26 May 2024

Mary Carlisle

American actress, singer, and dancer Mary Carlisle (1914-2018) starred in more than 60 Hollywood films. The petite, blue-eyed blonde made a name for herself as a wholesome ingénue in numerous 1930s musical comedies. After her marriage in 1942 and a starring role in Dead Men Walk (1943), she retired from acting.

Mary Carlisle
British postcard in the Picturegoer Series, London, no. 743. Photo: Metro-Goldwyn-Mayer.

Mary Carlisle
Postcard by I.P., no. 1002b. Photo: MGM. Collection: Marlene Pilaete.

Angelic looks

Mary Carlisle was born Gwendolyn Witter in 1914 in Boston, Massachusetts. Her parents were Arthur William and Leona Ella (Wotton) Witter. Born into a religious family, she was educated in a convent in Back Bay, Boston.

Sometime after her father's death, when she was 4,. Her mother married industrialist Henry J. Kaiser and the family relocated to Los Angeles. Mary's uncle, Robert Carlisle, a film editor and producer, allowed her to appear as an extra in the Jackie Coogan silent film Long Live the King (Victor Schertzinger, 1923).

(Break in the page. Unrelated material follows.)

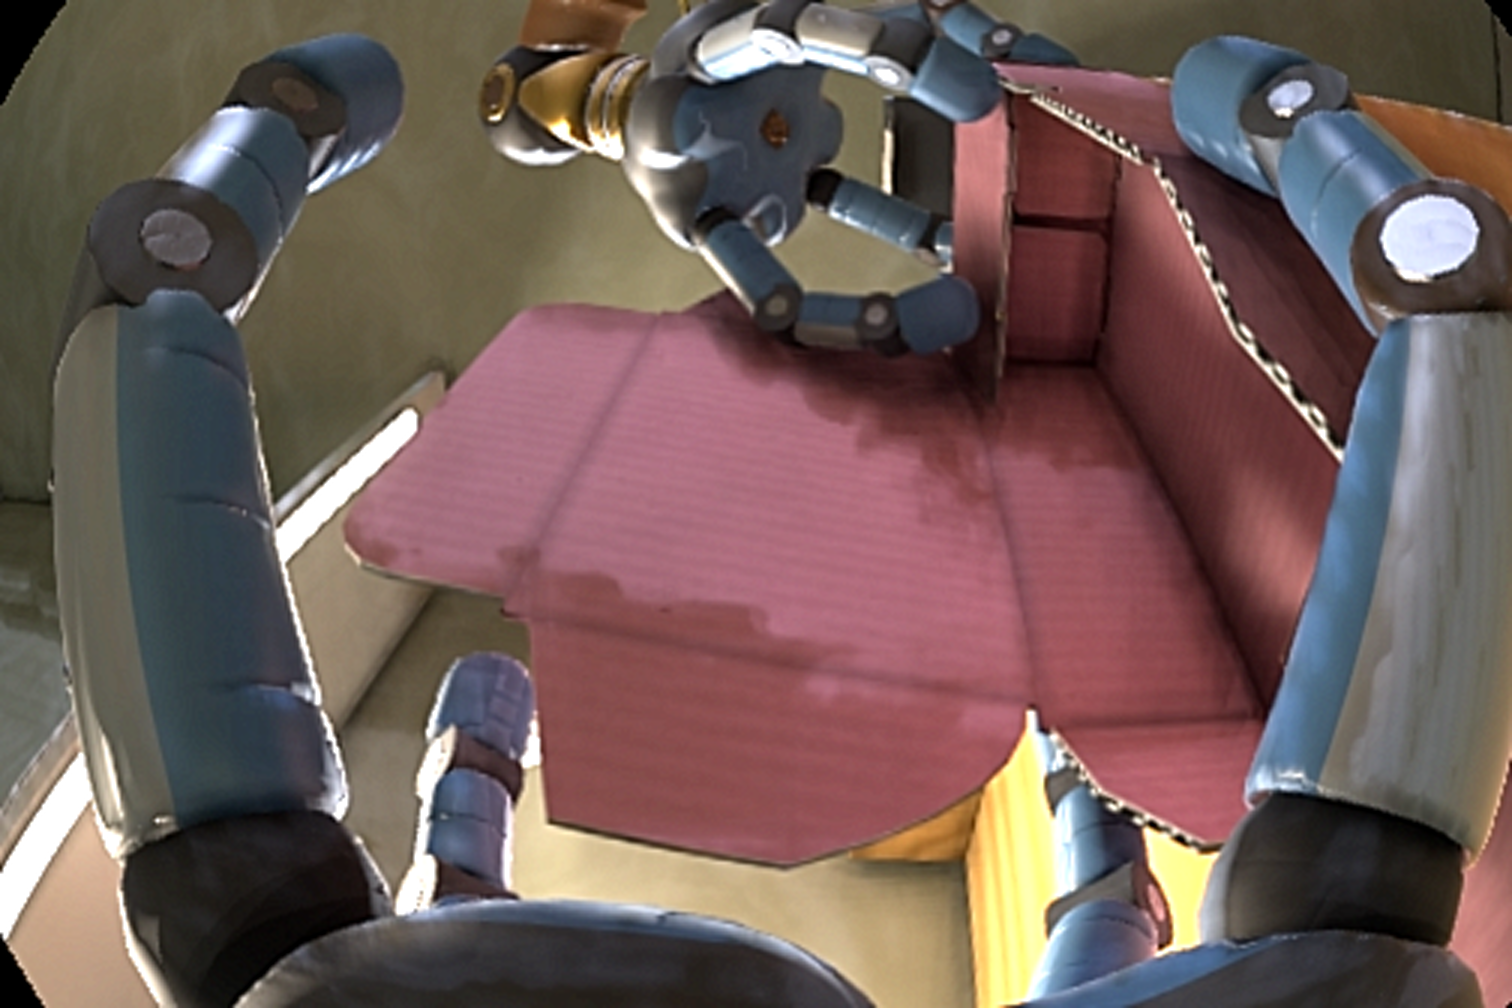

The story goes that studio executive Carl Laemmle Jr. discovered Carlisle at the age of 14 while she was eating lunch with her mother at the Universal Studios canteen. Laemmle praised her for her angelic looks and offered her a screen test. Though she passed the test and started doing extra work at Universal, she was stopped by a welfare officer who noticed that she was underage and had to finish school first.

After completing her education, she headed to MGM. After a one-day basic tap-dancing lesson, she won a brief part alongside future star Ann Dvorak in a film. In 1930, Carlisle signed a one-year contract with MGM and had small parts in such films as Madam Satan (Cecil B. DeMille, 1930) and Passion Flower (William C. deMille, 1930).

She also had a bit role in Grand Hotel (Edmund Goulding, 1932) as a bride named Mrs. Hoffman. Alongside Gloria Stuart and Ginger Rogers, she was one of the 15 WAMPAS Baby Stars in 1932.

Mary Carlisle
British postcard by De Reszke Cigarettes, no. 18. Caption: Born in 1914, Mary Carlisle entered films at the age of fifteen as the result of a try-out of a drama. She and Ann Dvorak were chosen out of 600 applicants. Her first role was with Jackie Coogan in If I Were King, and after playing leads in short subjects appeared in Grand Hotel and other films, and soon started making a name for herself in featured roles.

Mary Carlisle and Bing Crosby in Doctor Rhythm (1938)
British postcard by Art Photo, no. 169. Mary Carlisle and Bing Crosby in Doctor Rhythm (Frank Tuttle, 1938).

The standard prototype of the porcelain-pretty collegiate

Mary Carlisle's major acting break came when MGM "loaned" her out to Paramount to star in the musical comedy College Humor (Wesley Ruggles, 1933) alongside Bing Crosby. The performance was well regarded by critics and catapulted Carlisle to leading actress status.

She made two more films for Paramount with Crosby, Double or Nothing (Theodore Reed, 1937) and Doctor Rhythm (Frank Tuttle, 1938). Gary Brumburgh at IMDb: "She was the standard prototype of the porcelain-pretty collegiate and starry-eyed romantic interest in a host of Depression-era films. (...) Disappointed with the momentum of her career and her inability to extricate herself from the picture-pretty, paragon-of-virtue stereotype, Mary travelled and lived in London for a time in the late '30s."

Mary continued working for different studios, mainly in B-movies as a leading lady. One of Carlisle's few appearances in an A-movie was in Dance, Girl, Dance (Dorothy Arzner, 1940), opposite Lucille Ball and Maureen O'Hara. She acted in over 60 films in a career that spanned about a dozen years.

She retired after co-starring as the doctor's wife in the Horror film Dead Men Walk (Sam Newfield, 1943) with George Zucco. In 1942, Carlisle married British-born actor James Edward Blakeley, who later became an executive producer at 20th Century Fox. The couple had one son, James, and two grandchildren during their nearly 65-year marriage.

In later life, Carlisle was the manager of the Elizabeth Arden Salon in Beverly Hills, California. Her husband passed away in 2007. Carlisle died in 2018, at the Motion Picture & Television Fund, a retirement community for actors in Woodland Hills, Los Angeles. No cause of death was reported. She was believed to be 104, but never personally confirmed her age or birth date during her life. She is buried in Westwood Memorial Park in Los Angeles, California. In 1960, Carlisle received a star on the Hollywood Walk of Fame, at 6679 Hollywood Boulevard.

Mary Carlisle
Big German card by Ross Verlag. Photo: Paramount.